Investigation
Barrel Investigation
We are pleased to announce an expansion to our services; we now have the capability to offer our new borescope barrel investigation using high-tech video and digital imaging processes.
The precision borescope allows us to evaluate the condition of a bore for scratches, pits, corrosion or other anomalies. We have used them for checking the quality of a just-cut chamber, the concentricity of a throat with bore, and the concentricity of lands with grooves.
It reveals whether a chambering reamer cut cleanly or smeared the “down stream” edge of a land. A borescope can reveal the degree of bullet jacket or moly fouling in your barrel and where it occurs earliest. It also discloses which cleaners work with the least effort and which ones do the best job.
The borescope can tell you a lot about the quality of a new custom rifle barrel and it reveals which type of rifling you have, be it cut, button, or hammer forged. The borescope is not only for firearm barrels, we have used it to look inside cases for flash hole burrs and inside sizing dies to identify scratches. The borescope’s usefulness applies wherever there is a need to see into a small space where you normally could not see.
A gunsmith uses his borescope to check his chambering, crowning, or the quality of a custom barrel. It clearly reveals good reasons why barrels should be replaced. A gunsmith can check the interior of a bolt to see if a striker is rubbing where it should not be.
For competition shooters we use the borescope to check the smoothness of a new bore, the quality of the chambering, the effectiveness of his cleaning routine, the results of fire-lapping, the wear in a throat, or the amount of heat cracking down a barrel.
This is a view looking down the bore of a new, unfired button-rifled stainless .204 Ruger barrel.
This view is looking into the throat of a just-chambered barrel. It is the same barrel as photo number 1. Note how the rifling land diameter is not concentric with groove diameter.
These photos corroborate the evidence of non-concentric lands and grooves shown in photo number 2. In photo number 3, the bottom of the groove has been completely cut away.

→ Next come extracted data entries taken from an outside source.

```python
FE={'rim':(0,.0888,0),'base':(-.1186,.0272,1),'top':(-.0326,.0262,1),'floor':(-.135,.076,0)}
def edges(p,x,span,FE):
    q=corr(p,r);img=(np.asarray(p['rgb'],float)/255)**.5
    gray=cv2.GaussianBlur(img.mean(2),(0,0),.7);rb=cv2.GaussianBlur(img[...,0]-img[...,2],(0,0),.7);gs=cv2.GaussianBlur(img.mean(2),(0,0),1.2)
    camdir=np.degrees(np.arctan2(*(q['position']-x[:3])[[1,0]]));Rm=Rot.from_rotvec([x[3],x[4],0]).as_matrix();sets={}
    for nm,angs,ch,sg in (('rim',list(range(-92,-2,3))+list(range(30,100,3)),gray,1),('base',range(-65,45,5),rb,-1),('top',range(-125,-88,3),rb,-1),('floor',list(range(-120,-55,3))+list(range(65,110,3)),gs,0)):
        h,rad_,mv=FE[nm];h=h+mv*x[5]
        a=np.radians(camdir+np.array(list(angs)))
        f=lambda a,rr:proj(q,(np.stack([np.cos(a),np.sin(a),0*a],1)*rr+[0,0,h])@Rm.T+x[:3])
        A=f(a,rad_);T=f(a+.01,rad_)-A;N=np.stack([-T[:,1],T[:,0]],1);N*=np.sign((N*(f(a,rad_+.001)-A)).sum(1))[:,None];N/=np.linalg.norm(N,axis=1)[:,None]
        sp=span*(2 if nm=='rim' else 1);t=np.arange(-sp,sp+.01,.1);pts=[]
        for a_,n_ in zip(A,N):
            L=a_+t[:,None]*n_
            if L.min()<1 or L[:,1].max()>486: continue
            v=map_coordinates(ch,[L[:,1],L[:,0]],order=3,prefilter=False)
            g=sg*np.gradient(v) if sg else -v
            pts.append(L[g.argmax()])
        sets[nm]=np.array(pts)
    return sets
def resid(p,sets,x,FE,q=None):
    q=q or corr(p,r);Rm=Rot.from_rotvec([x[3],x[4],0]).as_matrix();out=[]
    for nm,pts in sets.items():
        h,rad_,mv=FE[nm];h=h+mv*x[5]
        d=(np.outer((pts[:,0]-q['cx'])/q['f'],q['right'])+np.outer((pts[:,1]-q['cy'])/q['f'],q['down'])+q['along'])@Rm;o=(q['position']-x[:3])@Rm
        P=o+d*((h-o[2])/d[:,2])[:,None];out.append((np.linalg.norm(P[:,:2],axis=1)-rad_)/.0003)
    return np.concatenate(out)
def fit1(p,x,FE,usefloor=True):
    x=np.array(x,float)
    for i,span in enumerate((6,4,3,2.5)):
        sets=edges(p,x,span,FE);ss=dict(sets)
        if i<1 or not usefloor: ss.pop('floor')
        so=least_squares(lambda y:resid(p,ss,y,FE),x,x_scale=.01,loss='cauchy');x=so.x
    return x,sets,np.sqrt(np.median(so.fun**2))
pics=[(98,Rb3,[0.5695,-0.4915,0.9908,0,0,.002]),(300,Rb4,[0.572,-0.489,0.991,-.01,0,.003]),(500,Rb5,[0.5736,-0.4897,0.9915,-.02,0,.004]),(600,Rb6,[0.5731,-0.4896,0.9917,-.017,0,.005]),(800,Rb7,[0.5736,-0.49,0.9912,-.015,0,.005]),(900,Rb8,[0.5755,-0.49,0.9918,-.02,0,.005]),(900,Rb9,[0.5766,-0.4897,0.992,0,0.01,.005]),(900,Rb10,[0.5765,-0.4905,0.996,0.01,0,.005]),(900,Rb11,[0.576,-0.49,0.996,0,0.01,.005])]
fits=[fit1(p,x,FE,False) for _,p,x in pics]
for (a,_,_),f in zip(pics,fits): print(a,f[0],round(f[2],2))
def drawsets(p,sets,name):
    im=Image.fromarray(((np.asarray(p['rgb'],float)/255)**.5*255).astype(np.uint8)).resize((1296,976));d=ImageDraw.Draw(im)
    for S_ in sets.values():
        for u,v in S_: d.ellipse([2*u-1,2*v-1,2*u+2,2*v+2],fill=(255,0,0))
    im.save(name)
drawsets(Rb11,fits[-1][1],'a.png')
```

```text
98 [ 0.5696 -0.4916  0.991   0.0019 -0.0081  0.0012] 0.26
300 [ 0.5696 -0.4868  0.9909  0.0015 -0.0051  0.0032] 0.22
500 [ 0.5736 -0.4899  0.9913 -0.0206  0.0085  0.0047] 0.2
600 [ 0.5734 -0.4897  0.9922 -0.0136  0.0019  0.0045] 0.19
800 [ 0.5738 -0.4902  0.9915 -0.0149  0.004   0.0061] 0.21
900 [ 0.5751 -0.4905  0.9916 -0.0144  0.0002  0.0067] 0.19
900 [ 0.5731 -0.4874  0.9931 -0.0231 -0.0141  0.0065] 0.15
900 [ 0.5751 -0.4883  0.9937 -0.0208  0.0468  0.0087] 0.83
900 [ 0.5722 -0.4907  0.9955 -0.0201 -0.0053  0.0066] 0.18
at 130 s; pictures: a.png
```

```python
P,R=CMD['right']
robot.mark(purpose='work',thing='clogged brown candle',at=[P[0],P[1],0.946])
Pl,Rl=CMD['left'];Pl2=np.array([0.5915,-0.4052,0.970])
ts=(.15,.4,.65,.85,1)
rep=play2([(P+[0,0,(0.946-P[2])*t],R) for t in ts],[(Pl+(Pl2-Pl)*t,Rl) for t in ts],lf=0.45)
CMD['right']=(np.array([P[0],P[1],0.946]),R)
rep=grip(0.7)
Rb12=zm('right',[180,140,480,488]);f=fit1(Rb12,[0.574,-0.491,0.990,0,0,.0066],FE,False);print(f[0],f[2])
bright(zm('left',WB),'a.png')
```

In photo number 4, taken at the opposite side of the barrel the bottom of the groove was not even touched by the chambering reamer during chambering, a barrel is spinning and the chambering reamer is stationary.
Even if the reamer is not true, or not in true alignment, the hole it makes would be the same all-around. In this instance it is not, revealing the barrel anomaly.
This is a close-up view of the same button-rifled barrel. The small evenly spaced lines are at right angles to the rifling. The small dark lines are reamer marks.
Between the small dark lines are the wider top edges of the reamer marks that have been ironed flat by the rifling button. With a Hawkeye you can even see the direction that the reamer marks have been ironed, laying them down like fish scales.
Direction of bullet travel should be in the same direction of rifling button pull (or push). Otherwise you would be pushing a bullet against the “fish scales” when firing the rifle.
This view is looking into the shoulder and case neck recess of a rifle chamber. Note how the recess is uniform.
This is a photo of a just-cut rifle chamber looking directly into the side of the barrel at the leade of a rifling land.
Note the lower edge of the land with steel smeared into the shape of a ragged tab by the chambering reamer.
This barrel is heat cracked with the often-mentioned appearance of alligator skin or scaling and has some moly fouling.
Note the chip in the edge of the land at a point lower left of center in the photo.
This is a view of heat cracking in the bore
This illustrates throat erosion just forward of the case mouth.
This is an example of throat erosion.
This barrel is pitted from rust.
This barrel is literally plated with bullet jacket fouling.
This portion of this barrel is heat cracked and severely fouled with black moly from the buffets’ coating.
The three pictures below are of rifles cosmetically perfect externally but as the pictures show, all three barrels have defects. All three rifles were up for sale as clean working rifles!
.308 barrel bulge 0.007″ due to excessive lubricant left in the barrel and fired.
.243 win. First 100mm rifling has burnt out.